W IMIENIU RZECZYPOSPOLITEJ POLSKIEJ

Dnia 22 listopada 2012 r.

Sąd Apelacyjny w Lublinie, I Wydział Cywilny

w składzie:

Przewodniczący - Sędzia

SA Jerzy Nawrocki (spr.)

Sędzia:

Sędzia:

SA Danuta Mietlicka

SO (del.) Elżbieta Koszel

Protokolant

st. prot. sądowy Agnieszka Pawlikowska

po rozpoznaniu w dniu 22 listopada 2012 r. w Lublinie na rozprawie

sprawy z powództwa M. K.

przeciwko J. M.

o ochronę dóbr osobistych

na skutek apelacji powoda od wyroku Sądu Okręgowego w Zamościu z dnia
29 lutego 2012 r., sygn. akt I C 267/10 i zażalenia pozwanego na postanowienie
o kosztach zawarte w tym wyroku

I.  oddala apelację powoda;

II.  z zażalenia pozwanego zmienia punkt II zaskarżonego wyroku w ten sposób, że zasądzoną kwotę 377 zł podwyższa do kwoty 8912 (osiem tysięcy dziewięćset dwanaście) zł;

III.  zasądza od M. K. na rzecz J. M. kwotę 2970 (dwa tysiące dziewięćset siedemdziesiąt) zł tytułem zwrotu kosztów postępowania odwoławczego.

I A Ca 479/12

I A Cz 793/12

UZASADNIENIE

Wyrokiem z dnia 29 lutego 2012r.
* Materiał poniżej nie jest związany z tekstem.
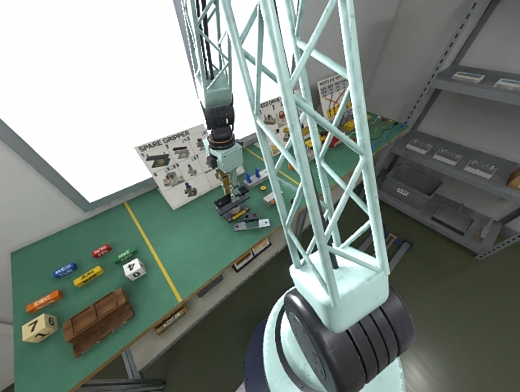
Sad Okręgowy w Zamościu po rozpoznaniu sprawy z powództwa M. K. przeciwko J. M. o ochronę dóbr osobistych - oddalił powództwo i zasądził od powoda na rzecz pozwanego 377zł tytułem zwrotu kosztów procesu.
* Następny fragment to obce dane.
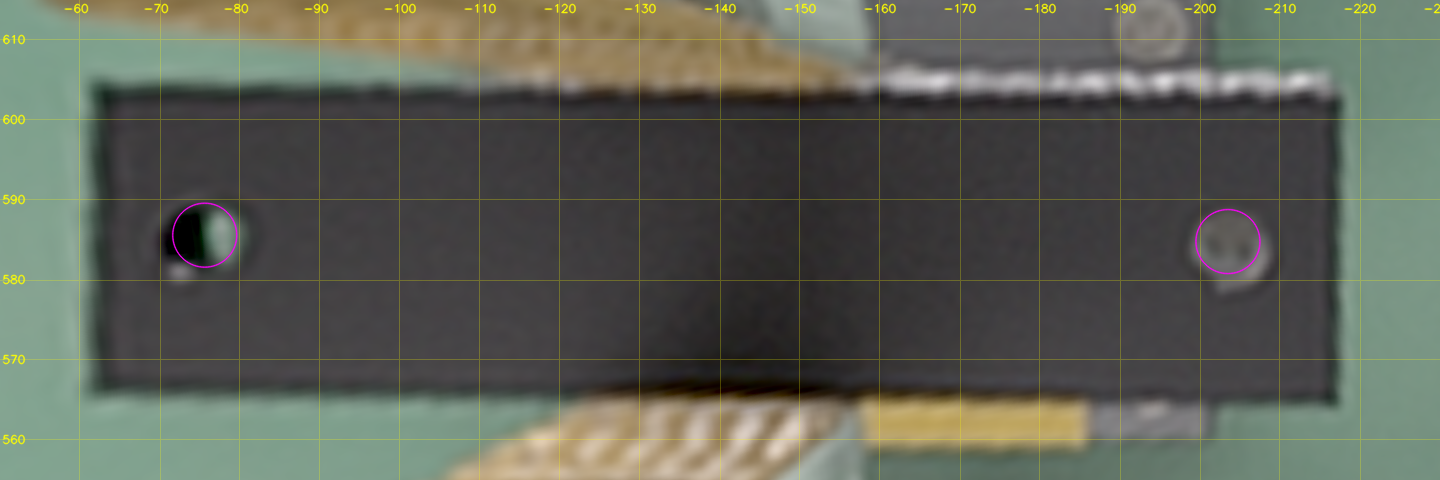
Powód w pozwie wniesionym w marcu 2010r. wnosił o zobowiązanie pozwanego do przeproszenia go za to, że w (...). na korytarzu Sądu Rejonowego wZ.przed rozpoznaniem sprawy II K (...)zniesławił go nazywając bandytą. Wypowiedź pozwanego miała być usłyszana przez osoby przebywające w tym czasie na sądowym korytarzu. Ponadto powód wnosił o zasądzenie od pozwanego na rzecz Hospicjum (...) w L. 50000zł .

Na rozprawie w dniu 4 sierpnia 2010r. powód sprecyzował datę zdarzenia na dzień (...). [k.27].

W piśmie z dnia 10 października 2011r. powód sprecyzował powództwo w zakresie dotyczącym treści i opublikowania przeproszenia oraz cofnął powództwo w części żądającej zasądzenia 50 000zł na rzecz Hospicjum i rozszerzył powództwo żądając zasądzenia od pozwanego na swoją rzecz 15000zł tytułem zadośćuczynienia [ k. 316 ].

Pozwany zaprzeczył, że opisywane zdarzenie miało miejsce i wnosił o oddalenie powództwa w całości i zasądzenie kosztów procesu wg spisu w łącznej wysokości 15 769zł – w tym koszty dojazdu i wynagrodzenie w kwocie 9 000zł [ k.342].

Sąd Okręgowy ustalił, że powód jest (...) i prowadził śledztwo przeciwko powodowi wnosząc i popierając przed Sądem Rejonowym wZ.akt oskarżenia przeciwko pozwanemu w sprawie II K(...).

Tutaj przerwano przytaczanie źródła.